Love --- for God.  God first above all things.

 

We are speaking of a love for God so strong and rich that it overflows our lives and blesses every human life we touch.

 

So here's the question each of us needs to ask:  Do I love God --- with all my heart, all my soul, all my mind, all my strength?  Not, do I believe in God?
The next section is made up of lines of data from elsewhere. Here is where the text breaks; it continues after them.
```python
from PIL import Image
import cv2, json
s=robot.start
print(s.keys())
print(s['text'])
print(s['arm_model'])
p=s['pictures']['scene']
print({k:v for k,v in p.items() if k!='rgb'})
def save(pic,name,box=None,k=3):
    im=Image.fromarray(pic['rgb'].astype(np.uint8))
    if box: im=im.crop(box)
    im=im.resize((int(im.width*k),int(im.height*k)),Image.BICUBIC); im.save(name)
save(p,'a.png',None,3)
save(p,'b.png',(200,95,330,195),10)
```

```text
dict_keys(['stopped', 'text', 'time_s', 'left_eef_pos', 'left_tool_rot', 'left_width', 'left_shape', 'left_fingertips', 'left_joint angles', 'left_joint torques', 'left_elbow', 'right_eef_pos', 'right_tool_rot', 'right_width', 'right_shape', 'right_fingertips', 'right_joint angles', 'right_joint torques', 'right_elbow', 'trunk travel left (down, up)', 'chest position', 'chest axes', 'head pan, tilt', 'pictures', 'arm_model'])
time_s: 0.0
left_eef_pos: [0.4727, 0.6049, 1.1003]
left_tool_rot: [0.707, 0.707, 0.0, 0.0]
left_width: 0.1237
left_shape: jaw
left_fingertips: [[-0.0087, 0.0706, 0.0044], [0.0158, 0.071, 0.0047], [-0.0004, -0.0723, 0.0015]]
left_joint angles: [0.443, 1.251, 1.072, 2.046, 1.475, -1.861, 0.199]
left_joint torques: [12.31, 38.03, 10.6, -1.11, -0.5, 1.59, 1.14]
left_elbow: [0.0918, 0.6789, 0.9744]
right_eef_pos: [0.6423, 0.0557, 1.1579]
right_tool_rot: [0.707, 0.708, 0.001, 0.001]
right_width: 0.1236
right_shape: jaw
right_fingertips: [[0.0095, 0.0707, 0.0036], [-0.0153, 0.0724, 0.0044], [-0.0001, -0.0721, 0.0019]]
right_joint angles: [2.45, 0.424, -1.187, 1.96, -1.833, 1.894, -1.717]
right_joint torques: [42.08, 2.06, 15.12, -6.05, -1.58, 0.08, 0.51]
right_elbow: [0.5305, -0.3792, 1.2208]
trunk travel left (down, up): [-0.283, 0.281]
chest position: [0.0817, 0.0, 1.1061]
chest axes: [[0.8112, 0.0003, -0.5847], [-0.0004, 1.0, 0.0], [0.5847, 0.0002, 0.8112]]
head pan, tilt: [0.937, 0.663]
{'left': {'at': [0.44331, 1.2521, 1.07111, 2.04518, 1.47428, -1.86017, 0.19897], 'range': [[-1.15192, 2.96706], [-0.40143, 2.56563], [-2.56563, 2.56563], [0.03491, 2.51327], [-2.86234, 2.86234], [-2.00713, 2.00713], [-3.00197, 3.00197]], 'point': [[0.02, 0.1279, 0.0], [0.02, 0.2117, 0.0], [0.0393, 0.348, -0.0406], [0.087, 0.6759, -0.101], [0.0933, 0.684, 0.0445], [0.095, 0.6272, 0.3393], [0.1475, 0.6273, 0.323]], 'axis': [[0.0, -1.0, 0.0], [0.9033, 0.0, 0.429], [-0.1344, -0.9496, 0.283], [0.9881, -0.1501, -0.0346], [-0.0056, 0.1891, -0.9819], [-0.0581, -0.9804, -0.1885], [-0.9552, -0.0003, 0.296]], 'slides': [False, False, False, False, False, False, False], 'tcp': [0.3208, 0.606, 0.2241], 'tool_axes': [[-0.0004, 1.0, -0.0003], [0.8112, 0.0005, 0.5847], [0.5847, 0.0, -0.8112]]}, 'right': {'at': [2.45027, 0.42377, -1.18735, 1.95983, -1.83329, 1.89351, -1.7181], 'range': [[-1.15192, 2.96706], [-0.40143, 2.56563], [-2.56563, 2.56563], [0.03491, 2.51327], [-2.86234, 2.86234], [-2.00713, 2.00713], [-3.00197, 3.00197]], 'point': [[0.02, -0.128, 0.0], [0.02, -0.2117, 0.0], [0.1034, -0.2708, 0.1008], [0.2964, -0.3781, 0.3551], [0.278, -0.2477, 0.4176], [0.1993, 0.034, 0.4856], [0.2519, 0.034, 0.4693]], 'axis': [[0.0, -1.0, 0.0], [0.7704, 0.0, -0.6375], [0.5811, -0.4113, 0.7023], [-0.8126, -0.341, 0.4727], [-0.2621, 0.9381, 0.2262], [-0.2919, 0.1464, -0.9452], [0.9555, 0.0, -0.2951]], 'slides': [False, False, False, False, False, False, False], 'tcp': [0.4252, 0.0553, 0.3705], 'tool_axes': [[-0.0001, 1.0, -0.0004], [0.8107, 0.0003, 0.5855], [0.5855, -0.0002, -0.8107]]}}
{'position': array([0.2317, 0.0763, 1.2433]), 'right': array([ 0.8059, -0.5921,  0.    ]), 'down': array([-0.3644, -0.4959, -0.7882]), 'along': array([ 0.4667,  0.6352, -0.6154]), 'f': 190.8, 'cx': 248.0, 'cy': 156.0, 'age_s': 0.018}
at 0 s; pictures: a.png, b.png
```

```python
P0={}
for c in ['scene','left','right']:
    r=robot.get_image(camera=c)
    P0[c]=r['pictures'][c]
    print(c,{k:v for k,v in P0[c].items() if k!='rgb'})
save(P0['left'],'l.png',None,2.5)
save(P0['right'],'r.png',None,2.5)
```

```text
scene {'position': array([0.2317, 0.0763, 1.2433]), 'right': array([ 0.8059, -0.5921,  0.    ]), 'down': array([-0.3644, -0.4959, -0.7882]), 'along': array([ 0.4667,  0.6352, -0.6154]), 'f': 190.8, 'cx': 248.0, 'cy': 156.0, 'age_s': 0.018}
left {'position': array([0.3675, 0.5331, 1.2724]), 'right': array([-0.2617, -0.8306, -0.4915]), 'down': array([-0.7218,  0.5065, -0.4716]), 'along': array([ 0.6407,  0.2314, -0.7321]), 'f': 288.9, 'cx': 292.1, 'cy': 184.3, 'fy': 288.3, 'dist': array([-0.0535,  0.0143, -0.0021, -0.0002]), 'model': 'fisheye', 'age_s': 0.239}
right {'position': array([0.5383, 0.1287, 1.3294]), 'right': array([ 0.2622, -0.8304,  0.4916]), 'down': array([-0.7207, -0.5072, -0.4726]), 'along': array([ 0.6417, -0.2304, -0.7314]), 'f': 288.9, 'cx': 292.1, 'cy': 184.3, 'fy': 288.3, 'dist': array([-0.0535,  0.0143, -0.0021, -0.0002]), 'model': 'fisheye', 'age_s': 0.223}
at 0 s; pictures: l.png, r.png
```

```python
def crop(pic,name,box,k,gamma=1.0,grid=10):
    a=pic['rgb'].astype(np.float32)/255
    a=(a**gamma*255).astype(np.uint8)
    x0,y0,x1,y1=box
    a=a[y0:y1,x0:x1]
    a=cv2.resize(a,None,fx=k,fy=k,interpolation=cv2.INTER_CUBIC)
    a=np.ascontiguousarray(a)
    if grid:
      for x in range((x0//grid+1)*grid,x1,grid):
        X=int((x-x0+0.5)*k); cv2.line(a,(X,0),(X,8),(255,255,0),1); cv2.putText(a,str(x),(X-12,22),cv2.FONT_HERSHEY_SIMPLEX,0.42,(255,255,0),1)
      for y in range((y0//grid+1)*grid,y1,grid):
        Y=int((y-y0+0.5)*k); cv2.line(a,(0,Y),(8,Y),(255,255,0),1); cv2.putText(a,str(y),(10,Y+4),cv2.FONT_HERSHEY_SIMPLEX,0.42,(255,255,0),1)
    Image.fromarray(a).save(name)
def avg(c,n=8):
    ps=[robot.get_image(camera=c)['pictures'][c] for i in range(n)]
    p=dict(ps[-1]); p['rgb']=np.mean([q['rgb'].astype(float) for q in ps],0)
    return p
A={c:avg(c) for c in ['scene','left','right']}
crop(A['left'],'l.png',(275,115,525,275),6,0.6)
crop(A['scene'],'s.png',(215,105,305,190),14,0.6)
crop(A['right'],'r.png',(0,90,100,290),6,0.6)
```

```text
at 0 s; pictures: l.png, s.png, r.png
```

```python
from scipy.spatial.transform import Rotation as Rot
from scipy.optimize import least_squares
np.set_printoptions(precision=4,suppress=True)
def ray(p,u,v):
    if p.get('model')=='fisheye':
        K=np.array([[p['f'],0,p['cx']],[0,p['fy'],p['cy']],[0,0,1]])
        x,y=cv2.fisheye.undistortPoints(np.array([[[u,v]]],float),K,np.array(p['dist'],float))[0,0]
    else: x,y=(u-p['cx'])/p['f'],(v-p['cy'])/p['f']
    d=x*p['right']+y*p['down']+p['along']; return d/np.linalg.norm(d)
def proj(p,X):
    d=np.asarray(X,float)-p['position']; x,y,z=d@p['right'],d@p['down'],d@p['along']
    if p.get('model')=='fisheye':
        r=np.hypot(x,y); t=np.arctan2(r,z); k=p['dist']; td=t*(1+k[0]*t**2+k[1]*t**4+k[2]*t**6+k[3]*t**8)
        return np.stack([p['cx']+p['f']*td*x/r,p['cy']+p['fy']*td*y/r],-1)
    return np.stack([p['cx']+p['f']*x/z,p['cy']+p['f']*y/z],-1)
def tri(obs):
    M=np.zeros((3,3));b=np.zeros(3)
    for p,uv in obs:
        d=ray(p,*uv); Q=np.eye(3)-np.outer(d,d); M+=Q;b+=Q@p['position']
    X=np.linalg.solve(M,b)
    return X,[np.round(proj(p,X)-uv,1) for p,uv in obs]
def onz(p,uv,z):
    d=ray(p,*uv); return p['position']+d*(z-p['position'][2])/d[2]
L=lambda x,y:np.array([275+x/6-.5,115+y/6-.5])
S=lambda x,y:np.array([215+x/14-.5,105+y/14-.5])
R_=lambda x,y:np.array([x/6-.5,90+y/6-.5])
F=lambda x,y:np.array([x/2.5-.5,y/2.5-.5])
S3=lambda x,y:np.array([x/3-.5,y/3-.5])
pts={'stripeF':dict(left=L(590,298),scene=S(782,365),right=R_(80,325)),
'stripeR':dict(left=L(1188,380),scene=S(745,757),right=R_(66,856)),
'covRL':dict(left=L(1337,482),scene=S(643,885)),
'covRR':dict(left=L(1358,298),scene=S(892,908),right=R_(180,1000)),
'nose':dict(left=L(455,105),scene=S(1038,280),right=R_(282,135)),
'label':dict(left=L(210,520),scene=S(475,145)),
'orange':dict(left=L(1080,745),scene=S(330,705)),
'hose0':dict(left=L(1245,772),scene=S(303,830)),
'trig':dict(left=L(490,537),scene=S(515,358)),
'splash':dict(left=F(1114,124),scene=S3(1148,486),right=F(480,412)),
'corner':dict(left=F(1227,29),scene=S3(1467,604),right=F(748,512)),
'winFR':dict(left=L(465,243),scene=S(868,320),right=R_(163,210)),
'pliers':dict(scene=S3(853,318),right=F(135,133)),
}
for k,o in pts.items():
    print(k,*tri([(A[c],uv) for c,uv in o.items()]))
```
Do I love God?  If the answer is unclear, this is where we begin our journey with God afresh.

 

Peter was overjoyed when he met his Lord alive from the dead.  And yet, Peter was not really at peace with himself.  He had turned out to be a coward a few days ago, when he denied that he knew Jesus the night of his arrest.  And now Peter is at loose ends.

 

One night in Galilee he says to the guys, "I'm going fishing.  I'm burnt-out.  I don't want to think about this stuff.  I'm going back to what I understand: fishing!"

 

"Okay, we'll go with you," they reply.  That night they caught nothing.

 

"Did you catch anything?" comes a voice from the shore through the misty dawn.

 

"No."

 

"Throw the net on the right side of the boat."

 

Suddenly the net is invaded by so many fish they cannot bring it up.  They have to drag it to shore. 

 

After breakfast Jesus says to Peter, "Simon, son of John, do you love me more than these fish?"

 

"Yes, Lord, you know that I love you."

 

"Then forget the fish, and feed my lambs."

 

"Simon, son of John, do you love me?

 

"Yes, Lord, you know that I love you!"

 

"Tend my sheep."

 

"Simon, son of John, do you love me?

"Lord, you know everything, you know that I love you!"

 

"Feed my sheep."

 

Here's the most important question heaven will ever ask us.  Our answer will determine how we think, how we live, and how we die.  The answer has to be given with all our heart, soul, mind, and strength:   Do you love God?

 


And one of the scribes came up and heard them disputing with one another, and seeing that he answered them well, asked him, "Which commandment is the first of all?"  Jesus answered, "The first is, 'Hear, O Israel: The Lord our God, the Lord is one; and you shall love the Lord your God with all your heart, and with all your soul, and with all your mind and with all your strength.'  The second is this, 'You shall love your neighbor as yourself.'  There is no other commandment greater than these."

 

 

May these two commandments burn in our hearts.

 

And may the Spirit give us the power to keep them.